Was oft zu kurz kommt — und warum das wichtig ist
In der öffentlichen Debatte dominieren die Bilder von freiwilligen Teams, die Säcke voller Flaschen an den Strand schleppen. Das ist wichtig und löblich. Was aber zu kurz kommt, sind folgende Aspekte: die Kosten für professionelle Bergung, die rechtliche Verfolgung von Verursachern, sowie die langfristige Belastung von Lebensräumen. Und ja: Die Bergung selbst kann gefährlich sein, wenn Treibstoff oder chemische Rückstände im Spiel sind — ein Problem, das im Juli bei Sondereinsätzen sichtbar wurde.
Eine positive Szene gab es trotzdem: Bei einem Einsatz wurde eine verirrte Meeresschildkröte gerettet. Solche Momente erinnern daran, warum die Arbeit notwendig ist — und emotional verbinden sie die Menschen mit dem Meer.
Konkrete Chancen: Was jetzt helfen könnte
Die gute Nachricht: Es gibt handfeste Maßnahmen, die mehr bringen als neue Putzkolonnen. Einige Vorschläge, die lokal schnell Wirkung zeigen könnten:
- Bessere Hafenangebote: Kostenfreie, leicht erreichbare Entsorgungsstellen für Bootsmüll in allen Marinas — inklusive getrennten Sammelstellen für Netze.
- Anreize für Rückgabe: Programme, die Fischer für die Rückgabe alter Netze und Leinen finanziell oder materiell belohnen.

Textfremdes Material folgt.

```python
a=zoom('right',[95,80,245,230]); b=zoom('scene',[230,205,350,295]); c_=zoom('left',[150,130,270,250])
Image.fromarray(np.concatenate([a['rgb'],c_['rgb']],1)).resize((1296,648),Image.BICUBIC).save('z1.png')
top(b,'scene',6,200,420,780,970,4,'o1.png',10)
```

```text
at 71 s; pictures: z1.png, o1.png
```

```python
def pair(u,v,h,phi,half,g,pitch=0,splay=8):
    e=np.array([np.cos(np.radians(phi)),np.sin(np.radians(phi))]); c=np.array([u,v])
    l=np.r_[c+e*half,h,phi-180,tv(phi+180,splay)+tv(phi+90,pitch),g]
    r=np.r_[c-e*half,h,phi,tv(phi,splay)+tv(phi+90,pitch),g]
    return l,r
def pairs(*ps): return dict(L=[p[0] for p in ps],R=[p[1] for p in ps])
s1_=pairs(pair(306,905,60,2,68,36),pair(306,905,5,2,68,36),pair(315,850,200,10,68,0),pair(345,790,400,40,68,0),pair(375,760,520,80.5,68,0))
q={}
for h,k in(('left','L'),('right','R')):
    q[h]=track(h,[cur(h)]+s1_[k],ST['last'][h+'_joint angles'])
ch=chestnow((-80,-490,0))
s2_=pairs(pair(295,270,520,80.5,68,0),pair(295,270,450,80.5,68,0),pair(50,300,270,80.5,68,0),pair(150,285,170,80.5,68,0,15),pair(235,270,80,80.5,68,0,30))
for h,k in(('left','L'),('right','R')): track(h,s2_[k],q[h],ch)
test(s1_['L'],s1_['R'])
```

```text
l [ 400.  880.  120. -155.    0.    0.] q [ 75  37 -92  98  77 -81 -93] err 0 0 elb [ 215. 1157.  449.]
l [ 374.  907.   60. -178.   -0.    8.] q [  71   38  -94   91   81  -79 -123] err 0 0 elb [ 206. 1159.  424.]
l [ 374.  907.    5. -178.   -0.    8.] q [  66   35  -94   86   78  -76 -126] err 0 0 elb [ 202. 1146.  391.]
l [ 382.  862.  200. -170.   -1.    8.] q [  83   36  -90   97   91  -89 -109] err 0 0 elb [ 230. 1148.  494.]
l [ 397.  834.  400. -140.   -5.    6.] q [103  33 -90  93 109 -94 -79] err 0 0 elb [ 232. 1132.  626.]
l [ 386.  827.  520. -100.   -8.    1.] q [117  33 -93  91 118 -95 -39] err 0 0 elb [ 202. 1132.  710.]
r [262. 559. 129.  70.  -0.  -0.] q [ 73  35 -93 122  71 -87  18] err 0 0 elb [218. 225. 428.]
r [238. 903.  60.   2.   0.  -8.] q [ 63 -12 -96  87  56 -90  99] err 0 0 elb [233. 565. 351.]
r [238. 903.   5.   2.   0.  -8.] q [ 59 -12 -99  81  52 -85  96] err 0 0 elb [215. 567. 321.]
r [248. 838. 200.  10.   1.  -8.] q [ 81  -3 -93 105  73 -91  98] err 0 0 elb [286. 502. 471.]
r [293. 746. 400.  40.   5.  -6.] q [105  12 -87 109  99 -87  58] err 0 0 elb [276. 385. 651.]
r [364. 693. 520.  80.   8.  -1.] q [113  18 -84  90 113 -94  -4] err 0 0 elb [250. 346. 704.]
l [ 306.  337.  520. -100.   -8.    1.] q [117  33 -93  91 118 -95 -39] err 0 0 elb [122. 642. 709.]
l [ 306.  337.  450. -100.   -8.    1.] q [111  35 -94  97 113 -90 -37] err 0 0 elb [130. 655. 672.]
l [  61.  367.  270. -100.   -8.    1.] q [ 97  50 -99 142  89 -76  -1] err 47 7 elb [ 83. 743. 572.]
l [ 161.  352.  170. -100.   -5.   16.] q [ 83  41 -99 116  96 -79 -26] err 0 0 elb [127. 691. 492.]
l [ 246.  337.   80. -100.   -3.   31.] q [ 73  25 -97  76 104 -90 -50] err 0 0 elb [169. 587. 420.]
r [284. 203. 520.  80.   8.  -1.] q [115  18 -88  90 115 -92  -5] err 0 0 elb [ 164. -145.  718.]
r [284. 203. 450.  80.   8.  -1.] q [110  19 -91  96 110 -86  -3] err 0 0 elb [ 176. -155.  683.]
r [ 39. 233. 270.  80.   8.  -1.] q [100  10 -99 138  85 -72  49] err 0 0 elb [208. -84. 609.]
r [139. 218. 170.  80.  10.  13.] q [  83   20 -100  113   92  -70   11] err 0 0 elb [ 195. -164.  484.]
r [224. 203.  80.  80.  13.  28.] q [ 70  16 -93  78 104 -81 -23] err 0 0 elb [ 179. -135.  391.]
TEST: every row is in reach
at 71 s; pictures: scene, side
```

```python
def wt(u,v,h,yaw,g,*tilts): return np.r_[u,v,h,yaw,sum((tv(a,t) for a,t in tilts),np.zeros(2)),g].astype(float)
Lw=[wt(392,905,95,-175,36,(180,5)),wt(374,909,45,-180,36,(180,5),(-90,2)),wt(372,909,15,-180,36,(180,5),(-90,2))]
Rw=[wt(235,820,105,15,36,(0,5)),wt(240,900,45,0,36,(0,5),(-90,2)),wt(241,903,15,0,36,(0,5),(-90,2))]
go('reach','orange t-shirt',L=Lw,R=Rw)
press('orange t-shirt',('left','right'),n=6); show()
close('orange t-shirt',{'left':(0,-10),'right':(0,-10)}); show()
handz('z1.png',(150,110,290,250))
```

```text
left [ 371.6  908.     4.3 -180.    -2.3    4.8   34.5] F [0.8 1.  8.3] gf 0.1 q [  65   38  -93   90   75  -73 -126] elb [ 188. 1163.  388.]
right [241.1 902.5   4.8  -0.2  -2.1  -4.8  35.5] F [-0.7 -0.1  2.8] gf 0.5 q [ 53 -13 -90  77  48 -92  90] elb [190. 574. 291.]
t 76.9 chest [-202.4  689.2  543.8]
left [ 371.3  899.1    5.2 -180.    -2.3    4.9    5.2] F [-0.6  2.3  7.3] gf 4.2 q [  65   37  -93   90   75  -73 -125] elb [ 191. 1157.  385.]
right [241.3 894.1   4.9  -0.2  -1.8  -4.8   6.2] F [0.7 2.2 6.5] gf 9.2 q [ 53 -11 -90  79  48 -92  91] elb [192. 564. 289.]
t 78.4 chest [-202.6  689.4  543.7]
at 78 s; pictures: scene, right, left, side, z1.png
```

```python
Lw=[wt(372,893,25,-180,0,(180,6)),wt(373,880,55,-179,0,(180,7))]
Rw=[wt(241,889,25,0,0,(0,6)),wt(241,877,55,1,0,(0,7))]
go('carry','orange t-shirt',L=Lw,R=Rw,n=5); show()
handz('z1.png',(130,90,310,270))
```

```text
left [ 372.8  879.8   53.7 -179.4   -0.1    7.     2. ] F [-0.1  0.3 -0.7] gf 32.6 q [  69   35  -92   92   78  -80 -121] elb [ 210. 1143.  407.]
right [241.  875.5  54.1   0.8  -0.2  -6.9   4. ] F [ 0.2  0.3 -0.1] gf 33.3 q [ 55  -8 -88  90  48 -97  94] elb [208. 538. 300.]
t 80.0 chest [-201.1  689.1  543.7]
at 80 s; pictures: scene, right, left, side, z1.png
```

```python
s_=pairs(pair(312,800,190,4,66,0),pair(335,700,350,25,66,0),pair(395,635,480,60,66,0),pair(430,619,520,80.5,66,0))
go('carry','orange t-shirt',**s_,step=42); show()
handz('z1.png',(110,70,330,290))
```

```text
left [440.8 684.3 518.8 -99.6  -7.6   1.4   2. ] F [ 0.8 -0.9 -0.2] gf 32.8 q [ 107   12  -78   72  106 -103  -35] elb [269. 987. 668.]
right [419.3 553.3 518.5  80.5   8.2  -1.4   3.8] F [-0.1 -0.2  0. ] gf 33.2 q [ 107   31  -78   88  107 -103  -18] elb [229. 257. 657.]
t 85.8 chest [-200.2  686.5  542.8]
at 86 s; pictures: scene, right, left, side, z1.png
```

- Aufrüstung der Überwachung: Mehr Kontrollen auf See und stärkeres Monitoring nach Starkwinden, gekoppelt mit klaren Bußgeldern bei nachgewiesener illegaler Entsorgung.
- Prävention an Land: Verbesserte Regenwasser- und Straßenabfluss-Systeme, damit weniger Müll vom Land ins Meer gespült wird.
- Vernetzung von Ehrenamt und Profis: Mobile Teams, die Schulungen, Ausrüstung und Logistik für Freiwillige bereitstellen — so werden Einsätze sicherer und nachhaltiger.
Was jeder von uns tun kann
Die Paradeempfehlung ist keine Überraschung: Jeder Müllsack hilft. Aber konkreter: Wer am Strand ist, nimmt mehr als nur den eigenen Abfall mit. Bootsfahrer planen Entsorgung vor der Fahrt. Restaurants und Kioske an der Küste reduzieren Einwegverpackungen und bieten Alternativen an. Und Lokalpolitiker investieren gezielt in Hafeninfrastruktur — das ist kein Luxus, sondern Prävention.
Der Klang der Wellen, das Hupen entfernter Boote und der Duft von Kaffee am Morgen sollen nicht länger das schlechte Gefühl begleiten, beim Abspülen der Strandliege Plastikteile auszumachen. Wenn die Inselgemeinschaft jetzt anpackt — mit klarer Strategie statt nur Handschuhen und Müllsäcken — können wir dafür sorgen, dass die Buchten auf Dauer sauberer werden. Und die Schildkröten, die wir retten, danken es uns sowieso.